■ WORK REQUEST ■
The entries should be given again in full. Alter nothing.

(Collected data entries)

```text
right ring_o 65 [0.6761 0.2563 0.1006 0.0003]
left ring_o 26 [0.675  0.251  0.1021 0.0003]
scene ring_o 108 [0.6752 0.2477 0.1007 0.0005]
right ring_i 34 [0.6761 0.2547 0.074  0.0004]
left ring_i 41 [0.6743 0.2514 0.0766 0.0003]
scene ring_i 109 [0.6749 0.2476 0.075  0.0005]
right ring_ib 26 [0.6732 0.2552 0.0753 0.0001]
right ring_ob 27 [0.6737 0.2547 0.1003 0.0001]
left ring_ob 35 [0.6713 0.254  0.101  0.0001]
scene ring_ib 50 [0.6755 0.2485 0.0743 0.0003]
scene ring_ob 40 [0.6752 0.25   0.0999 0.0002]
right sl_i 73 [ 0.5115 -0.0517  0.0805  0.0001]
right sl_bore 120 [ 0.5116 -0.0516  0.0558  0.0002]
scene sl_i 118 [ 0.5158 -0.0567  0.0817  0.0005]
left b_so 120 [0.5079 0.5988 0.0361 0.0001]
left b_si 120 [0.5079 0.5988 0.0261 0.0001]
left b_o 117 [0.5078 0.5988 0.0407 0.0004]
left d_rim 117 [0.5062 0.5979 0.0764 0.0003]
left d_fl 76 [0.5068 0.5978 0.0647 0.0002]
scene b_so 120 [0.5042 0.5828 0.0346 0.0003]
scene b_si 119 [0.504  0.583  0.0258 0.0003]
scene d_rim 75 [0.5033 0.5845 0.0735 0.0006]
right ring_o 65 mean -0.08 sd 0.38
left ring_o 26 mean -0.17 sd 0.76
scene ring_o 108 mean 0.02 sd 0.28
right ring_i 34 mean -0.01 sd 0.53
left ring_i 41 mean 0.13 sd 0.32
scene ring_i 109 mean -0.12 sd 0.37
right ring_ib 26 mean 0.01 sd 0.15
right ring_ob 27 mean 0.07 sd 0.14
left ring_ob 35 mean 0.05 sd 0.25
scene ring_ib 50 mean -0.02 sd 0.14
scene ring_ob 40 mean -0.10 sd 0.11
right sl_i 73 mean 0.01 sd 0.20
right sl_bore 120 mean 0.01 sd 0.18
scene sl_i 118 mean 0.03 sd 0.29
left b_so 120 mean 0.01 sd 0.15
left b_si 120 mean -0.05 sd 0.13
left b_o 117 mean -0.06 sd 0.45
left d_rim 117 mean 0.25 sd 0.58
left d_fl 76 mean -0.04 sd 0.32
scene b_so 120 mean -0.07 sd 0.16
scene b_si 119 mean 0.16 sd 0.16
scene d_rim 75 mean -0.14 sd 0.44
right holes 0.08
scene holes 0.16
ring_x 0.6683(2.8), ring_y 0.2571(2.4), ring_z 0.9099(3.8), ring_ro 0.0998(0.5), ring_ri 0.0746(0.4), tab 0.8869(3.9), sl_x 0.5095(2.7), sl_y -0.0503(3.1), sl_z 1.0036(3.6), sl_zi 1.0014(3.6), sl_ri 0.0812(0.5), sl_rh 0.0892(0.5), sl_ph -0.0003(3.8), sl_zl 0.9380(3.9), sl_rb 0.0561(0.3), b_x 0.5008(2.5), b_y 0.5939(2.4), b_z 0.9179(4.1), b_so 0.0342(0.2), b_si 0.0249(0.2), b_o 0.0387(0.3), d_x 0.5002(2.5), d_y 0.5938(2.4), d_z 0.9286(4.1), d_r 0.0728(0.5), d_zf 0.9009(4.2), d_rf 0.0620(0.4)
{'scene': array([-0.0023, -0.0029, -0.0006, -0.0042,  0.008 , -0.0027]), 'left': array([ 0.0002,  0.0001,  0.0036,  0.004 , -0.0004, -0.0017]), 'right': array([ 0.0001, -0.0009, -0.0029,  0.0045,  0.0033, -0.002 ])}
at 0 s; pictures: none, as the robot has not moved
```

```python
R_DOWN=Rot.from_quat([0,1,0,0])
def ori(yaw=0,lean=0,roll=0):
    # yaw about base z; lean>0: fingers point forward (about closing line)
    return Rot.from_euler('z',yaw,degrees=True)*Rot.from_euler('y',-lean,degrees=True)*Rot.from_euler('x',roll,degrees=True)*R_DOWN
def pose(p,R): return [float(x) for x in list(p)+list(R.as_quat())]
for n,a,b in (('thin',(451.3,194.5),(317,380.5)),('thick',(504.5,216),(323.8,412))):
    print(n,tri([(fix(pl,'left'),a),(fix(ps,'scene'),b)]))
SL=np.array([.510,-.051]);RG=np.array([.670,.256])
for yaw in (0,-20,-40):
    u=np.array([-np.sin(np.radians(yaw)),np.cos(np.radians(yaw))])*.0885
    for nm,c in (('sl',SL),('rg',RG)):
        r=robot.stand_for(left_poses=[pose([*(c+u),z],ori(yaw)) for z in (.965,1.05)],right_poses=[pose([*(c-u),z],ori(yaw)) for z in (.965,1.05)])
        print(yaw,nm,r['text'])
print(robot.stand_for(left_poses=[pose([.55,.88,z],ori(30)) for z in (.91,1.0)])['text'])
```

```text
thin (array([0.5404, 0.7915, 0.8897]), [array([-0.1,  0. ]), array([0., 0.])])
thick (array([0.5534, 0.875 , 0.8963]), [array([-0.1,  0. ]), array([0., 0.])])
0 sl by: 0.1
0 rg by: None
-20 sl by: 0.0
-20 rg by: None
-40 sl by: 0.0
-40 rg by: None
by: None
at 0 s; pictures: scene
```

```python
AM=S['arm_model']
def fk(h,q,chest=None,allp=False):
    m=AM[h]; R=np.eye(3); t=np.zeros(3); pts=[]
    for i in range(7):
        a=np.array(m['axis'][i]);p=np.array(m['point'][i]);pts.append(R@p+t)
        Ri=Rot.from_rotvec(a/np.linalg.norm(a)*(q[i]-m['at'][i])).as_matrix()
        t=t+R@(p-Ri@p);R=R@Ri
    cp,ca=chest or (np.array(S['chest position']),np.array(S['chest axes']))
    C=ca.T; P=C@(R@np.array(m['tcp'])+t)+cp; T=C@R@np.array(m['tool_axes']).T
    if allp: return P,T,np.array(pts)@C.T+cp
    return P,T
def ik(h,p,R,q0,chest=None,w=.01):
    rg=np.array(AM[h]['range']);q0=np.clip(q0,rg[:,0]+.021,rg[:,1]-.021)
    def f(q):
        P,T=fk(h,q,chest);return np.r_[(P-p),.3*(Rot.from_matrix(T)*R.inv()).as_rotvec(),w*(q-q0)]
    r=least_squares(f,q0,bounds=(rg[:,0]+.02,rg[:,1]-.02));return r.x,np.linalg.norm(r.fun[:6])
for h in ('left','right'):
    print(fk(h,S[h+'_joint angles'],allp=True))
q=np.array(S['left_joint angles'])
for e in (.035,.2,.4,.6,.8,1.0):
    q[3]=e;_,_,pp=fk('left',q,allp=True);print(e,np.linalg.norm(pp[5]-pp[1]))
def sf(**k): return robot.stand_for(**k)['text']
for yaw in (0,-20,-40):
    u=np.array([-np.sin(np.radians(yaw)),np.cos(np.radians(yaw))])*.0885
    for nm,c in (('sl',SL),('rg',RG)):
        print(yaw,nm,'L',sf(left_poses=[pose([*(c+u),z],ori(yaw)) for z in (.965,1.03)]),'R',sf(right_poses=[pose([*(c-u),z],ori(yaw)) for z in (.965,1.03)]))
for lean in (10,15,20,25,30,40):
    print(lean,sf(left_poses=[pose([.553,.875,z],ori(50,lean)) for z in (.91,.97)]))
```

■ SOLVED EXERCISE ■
```text
right ring_o 65 [0.6761 0.2563 0.1006 0.0003]
left ring_o 26 [0.675  0.251  0.1021 0.0003]
scene ring_o 108 [0.6752 0.2477 0.1007 0.0005]
right ring_i 34 [0.6761 0.2547 0.074  0.0004]
left ring_i 41 [0.6743 0.2514 0.0766 0.0003]
scene ring_i 109 [0.6749 0.2476 0.075  0.0005]
right ring_ib 26 [0.6732 0.2552 0.0753 0.0001]
right ring_ob 27 [0.6737 0.2547 0.1003 0.0001]
left ring_ob 35 [0.6713 0.254  0.101  0.0001]
scene ring_ib 50 [0.6755 0.2485 0.0743 0.0003]
scene ring_ob 40 [0.6752 0.25   0.0999 0.0002]
right sl_i 73 [ 0.5115 -0.0517  0.0805  0.0001]
right sl_bore 120 [ 0.5116 -0.0516  0.0558  0.0002]
scene sl_i 118 [ 0.5158 -0.0567  0.0817  0.0005]
left b_so 120 [0.5079 0.5988 0.0361 0.0001]
left b_si 120 [0.5079 0.5988 0.0261 0.0001]
left b_o 117 [0.5078 0.5988 0.0407 0.0004]
left d_rim 117 [0.5062 0.5979 0.0764 0.0003]
left d_fl 76 [0.5068 0.5978 0.0647 0.0002]
scene b_so 120 [0.5042 0.5828 0.0346 0.0003]
scene b_si 119 [0.504  0.583  0.0258 0.0003]
scene d_rim 75 [0.5033 0.5845 0.0735 0.0006]
right ring_o 65 mean -0.08 sd 0.38
left ring_o 26 mean -0.17 sd 0.76
scene ring_o 108 mean 0.02 sd 0.28
right ring_i 34 mean -0.01 sd 0.53
left ring_i 41 mean 0.13 sd 0.32
scene ring_i 109 mean -0.12 sd 0.37
right ring_ib 26 mean 0.01 sd 0.15
right ring_ob 27 mean 0.07 sd 0.14
left ring_ob 35 mean 0.05 sd 0.25
scene ring_ib 50 mean -0.02 sd 0.14
scene ring_ob 40 mean -0.10 sd 0.11
right sl_i 73 mean 0.01 sd 0.20
right sl_bore 120 mean 0.01 sd 0.18
scene sl_i 118 mean 0.03 sd 0.29
left b_so 120 mean 0.01 sd 0.15
left b_si 120 mean -0.05 sd 0.13
left b_o 117 mean -0.06 sd 0.45
left d_rim 117 mean 0.25 sd 0.58
left d_fl 76 mean -0.04 sd 0.32
scene b_so 120 mean -0.07 sd 0.16
scene b_si 119 mean 0.16 sd 0.16
scene d_rim 75 mean -0.14 sd 0.44
right holes 0.08
scene holes 0.16
ring_x 0.6683(2.8), ring_y 0.2571(2.4), ring_z 0.9099(3.8), ring_ro 0.0998(0.5), ring_ri 0.0746(0.4), tab 0.8869(3.9), sl_x 0.5095(2.7), sl_y -0.0503(3.1), sl_z 1.0036(3.6), sl_zi 1.0014(3.6), sl_ri 0.0812(0.5), sl_rh 0.0892(0.5), sl_ph -0.0003(3.8), sl_zl 0.9380(3.9), sl_rb 0.0561(0.3), b_x 0.5008(2.5), b_y 0.5939(2.4), b_z 0.9179(4.1), b_so 0.0342(0.2), b_si 0.0249(0.2), b_o 0.0387(0.3), d_x 0.5002(2.5), d_y 0.5938(2.4), d_z 0.9286(4.1), d_r 0.0728(0.5), d_zf 0.9009(4.2), d_rf 0.0620(0.4)
{'scene': array([-0.0023, -0.0029, -0.0006, -0.0042,  0.008 , -0.0027]), 'left': array([ 0.0002,  0.0001,  0.0036,  0.004 , -0.0004, -0.0017]), 'right': array([ 0.0001, -0.0009, -0.0029,  0.0045,  0.0033, -0.002 ])}
at 0 s; pictures: none, as the robot has not moved
```

```python
R_DOWN=Rot.from_quat([0,1,0,0])
def ori(yaw=0,lean=0,roll=0):
    # yaw about base z; lean>0: fingers point forward (about closing line)
    return Rot.from_euler('z',yaw,degrees=True)*Rot.from_euler('y',-lean,degrees=True)*Rot.from_euler('x',roll,degrees=True)*R_DOWN
def pose(p,R): return [float(x) for x in list(p)+list(R.as_quat())]
for n,a,b in (('thin',(451.3,194.5),(317,380.5)),('thick',(504.5,216),(323.8,412))):
    print(n,tri([(fix(pl,'left'),a),(fix(ps,'scene'),b)]))
SL=np.array([.510,-.051]);RG=np.array([.670,.256])
for yaw in (0,-20,-40):
    u=np.array([-np.sin(np.radians(yaw)),np.cos(np.radians(yaw))])*.0885
    for nm,c in (('sl',SL),('rg',RG)):
        r=robot.stand_for(left_poses=[pose([*(c+u),z],ori(yaw)) for z in (.965,1.05)],right_poses=[pose([*(c-u),z],ori(yaw)) for z in (.965,1.05)])
        print(yaw,nm,r['text'])
print(robot.stand_for(left_poses=[pose([.55,.88,z],ori(30)) for z in (.91,1.0)])['text'])
```

```text
thin (array([0.5404, 0.7915, 0.8897]), [array([-0.1,  0. ]), array([0., 0.])])
thick (array([0.5534, 0.875 , 0.8963]), [array([-0.1,  0. ]), array([0., 0.])])
0 sl by: 0.1
0 rg by: None
-20 sl by: 0.0
-20 rg by: None
-40 sl by: 0.0
-40 rg by: None
by: None
at 0 s; pictures: scene
```

```python
AM=S['arm_model']
def fk(h,q,chest=None,allp=False):
    m=AM[h]; R=np.eye(3); t=np.zeros(3); pts=[]
    for i in range(7):
        a=np.array(m['axis'][i]);p=np.array(m['point'][i]);pts.append(R@p+t)
        Ri=Rot.from_rotvec(a/np.linalg.norm(a)*(q[i]-m['at'][i])).as_matrix()
        t=t+R@(p-Ri@p);R=R@Ri
    cp,ca=chest or (np.array(S['chest position']),np.array(S['chest axes']))
    C=ca.T; P=C@(R@np.array(m['tcp'])+t)+cp; T=C@R@np.array(m['tool_axes']).T
    if allp: return P,T,np.array(pts)@C.T+cp
    return P,T
def ik(h,p,R,q0,chest=None,w=.01):
    rg=np.array(AM[h]['range']);q0=np.clip(q0,rg[:,0]+.021,rg[:,1]-.021)
    def f(q):
        P,T=fk(h,q,chest);return np.r_[(P-p),.3*(Rot.from_matrix(T)*R.inv()).as_rotvec(),w*(q-q0)]
    r=least_squares(f,q0,bounds=(rg[:,0]+.02,rg[:,1]-.02));return r.x,np.linalg.norm(r.fun[:6])
for h in ('left','right'):
    print(fk(h,S[h+'_joint angles'],allp=True))
q=np.array(S['left_joint angles'])
for e in (.035,.2,.4,.6,.8,1.0):
    q[3]=e;_,_,pp=fk('left',q,allp=True);print(e,np.linalg.norm(pp[5]-pp[1]))
def sf(**k): return robot.stand_for(**k)['text']
for yaw in (0,-20,-40):
    u=np.array([-np.sin(np.radians(yaw)),np.cos(np.radians(yaw))])*.0885
    for nm,c in (('sl',SL),('rg',RG)):
        print(yaw,nm,'L',sf(left_poses=[pose([*(c+u),z],ori(yaw)) for z in (.965,1.03)]),'R',sf(right_poses=[pose([*(c-u),z],ori(yaw)) for z in (.965,1.03)]))
for lean in (10,15,20,25,30,40):
    print(lean,sf(left_poses=[pose([.553,.875,z],ori(50,lean)) for z in (.91,.97)]))
```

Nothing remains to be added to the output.